O modo cruel como ele falava abusando do tom rouco fez Jay, pela primeira vez, achá-lo assustador. O vizinho aparentemente doce, que se vestia como o presidente de um grêmio estudantil e foi o primeiro a recebê-lo com uma torta de frutas vermelhas, era o mesmo que havia matado o garoto que chorava toda noite, atormentando seu sono e lhe mandando bilhetes e, agora, poderia matá-lo também.

Era impossível não lamentar por Jungwon, pensando nas atrocidades que Heeseung poderia ter feito com ele. Não era o melhor momento para se dedicar a isso, mas ainda era terrível pensar que o garoto nunca teve a chance de realizar os sonhos que provavelmente tinha, de literalmente viver sua vida. Foi tirado de seus amigos e ainda pensavam que o próprio tinha causado isso, o que tornava tudo mais doloroso.

Com muito azar, aquele poderia ser o fim de Jay e Heeseung poderia se safar de novo. Assim, ninguém nunca descobriria a verdade. Sunoo e Riki continuariam achando que Jungwon os deixou cortando os pulsos na banheira.

O Lee arrastou o americano até o quarto e manteve o olhar nele sem sequer piscar, certificando-se de que ele não tentaria berrar ou fugir conforme o barulho das sirenes ficava mais alto junto com a voz de Jake.

- Jay? - ele chamava, seu tom denunciando o desespero - Jay, cadê você?

Naquele cômodo, a respiração ofegante dos dois rapazes era agoniante, sendo mais um fator para influenciar no embrulho do estômago de Jay. Seus órgãos pareciam estar virando do avesso, o deixando enjoado e causando quedas de pressão constantes.

Foi em vão tentar tirar a vida de outra pessoa e se manter em silêncio, e sabia que não tinha mais nada que pudesse fazer quando a porta do apartamento foi arrombada com violência, entrando três policiais armados para investigar o espaço.

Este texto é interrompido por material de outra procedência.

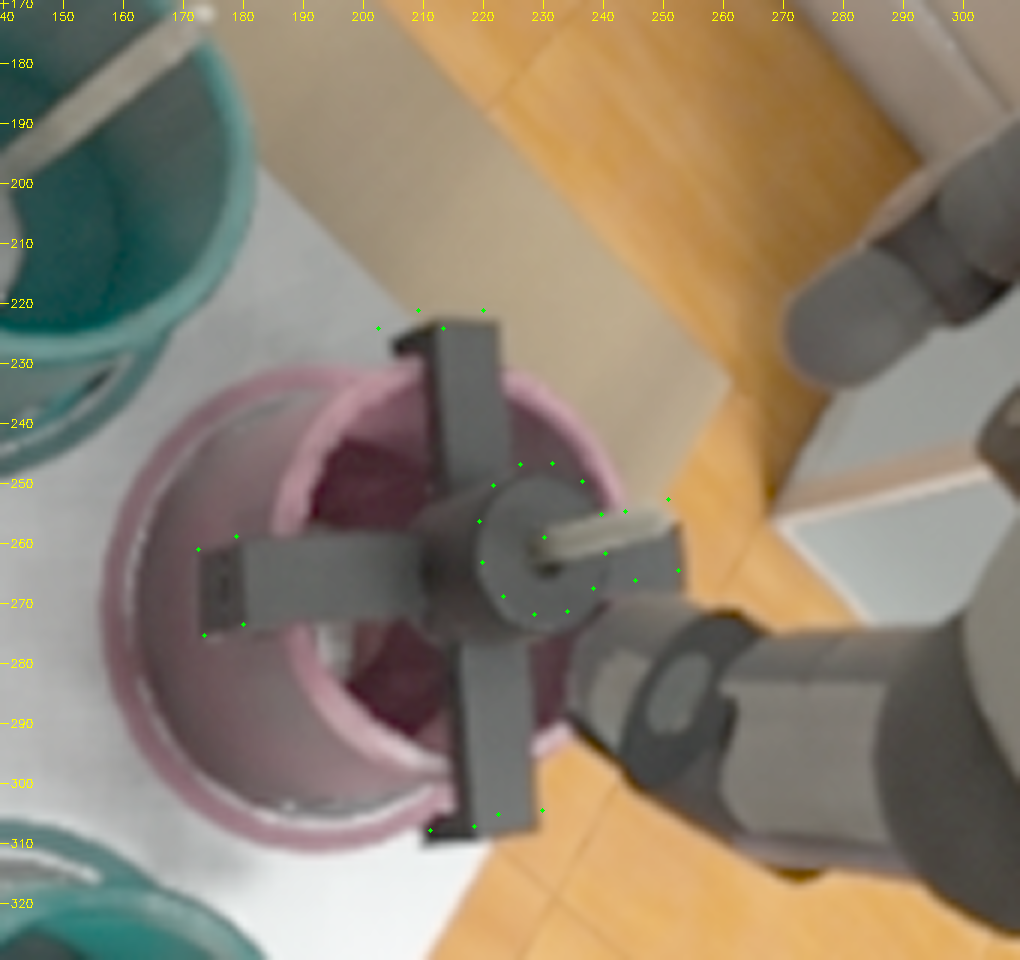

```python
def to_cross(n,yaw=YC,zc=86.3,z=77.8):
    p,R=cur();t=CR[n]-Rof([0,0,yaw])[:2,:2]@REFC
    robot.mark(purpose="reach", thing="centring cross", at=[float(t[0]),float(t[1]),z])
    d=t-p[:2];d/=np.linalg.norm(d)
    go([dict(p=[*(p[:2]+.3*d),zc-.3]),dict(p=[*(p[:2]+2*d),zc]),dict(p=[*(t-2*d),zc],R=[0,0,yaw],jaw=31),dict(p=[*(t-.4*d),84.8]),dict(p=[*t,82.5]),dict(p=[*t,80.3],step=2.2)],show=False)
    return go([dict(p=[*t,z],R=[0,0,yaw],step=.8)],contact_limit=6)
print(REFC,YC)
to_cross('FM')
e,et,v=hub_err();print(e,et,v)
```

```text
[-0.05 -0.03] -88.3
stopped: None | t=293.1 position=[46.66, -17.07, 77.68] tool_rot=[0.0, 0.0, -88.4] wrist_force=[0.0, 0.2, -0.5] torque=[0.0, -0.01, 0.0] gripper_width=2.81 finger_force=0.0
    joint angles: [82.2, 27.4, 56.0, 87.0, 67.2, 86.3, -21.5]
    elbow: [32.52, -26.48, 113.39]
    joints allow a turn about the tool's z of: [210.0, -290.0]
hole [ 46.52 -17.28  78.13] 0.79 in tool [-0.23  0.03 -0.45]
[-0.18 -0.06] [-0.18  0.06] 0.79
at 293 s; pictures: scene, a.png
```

Quando um deles chegou ao quarto apontando a arma para Heeseung, ele ajeitou a postura e colocou as mãos atrás da cabeça, sendo obrigado a se ajoelhar para que o policial o algemasse.

Jay nunca respirou tão aliviado antes e recebeu ajuda para levantar, sugando ar entre os dentes devido à ardência espalhada em seu corpo causada pelos golpes aplicados por Heeseung. Os cortes e arranhões não eram feios, mas ardiam, e isso bastava.

Foi levado para fora logo depois de Heeseung, sendo recebido por um Jake totalmente encharcado e visivelmente aflito, que o abraçou com força mesmo percebendo seus machucados.

- Puta que pariu, Jay. - o australiano ameaçava chorar.

- É a primeira vez que te ouço falar palavrão. - Jay retribuiu o abraço com as mãos trêmulas.

- Essa é a primeira coisa que diz? Após ter quase morrido? Caralho, Park Jongseong! - reclamou agarrando os ombros do americano e o chacoalhando.

Jake fungava incessantemente e Jay sentiu dó, dando-se conta de que ele havia fugido do trabalho pelo avental preto que ainda estava amarrado em seu corpo, e que ele havia corrido sob aquela tempestade horrorosa.

- Fico tão feliz por você estar bem. - ele analisava cada parte de Jay.

- Filho da puta. - direcionou a ofensa a Heeseung - As cicatrizes vão me deixar horrível.

- Dane-se! Você está vivo, isso é o que importa!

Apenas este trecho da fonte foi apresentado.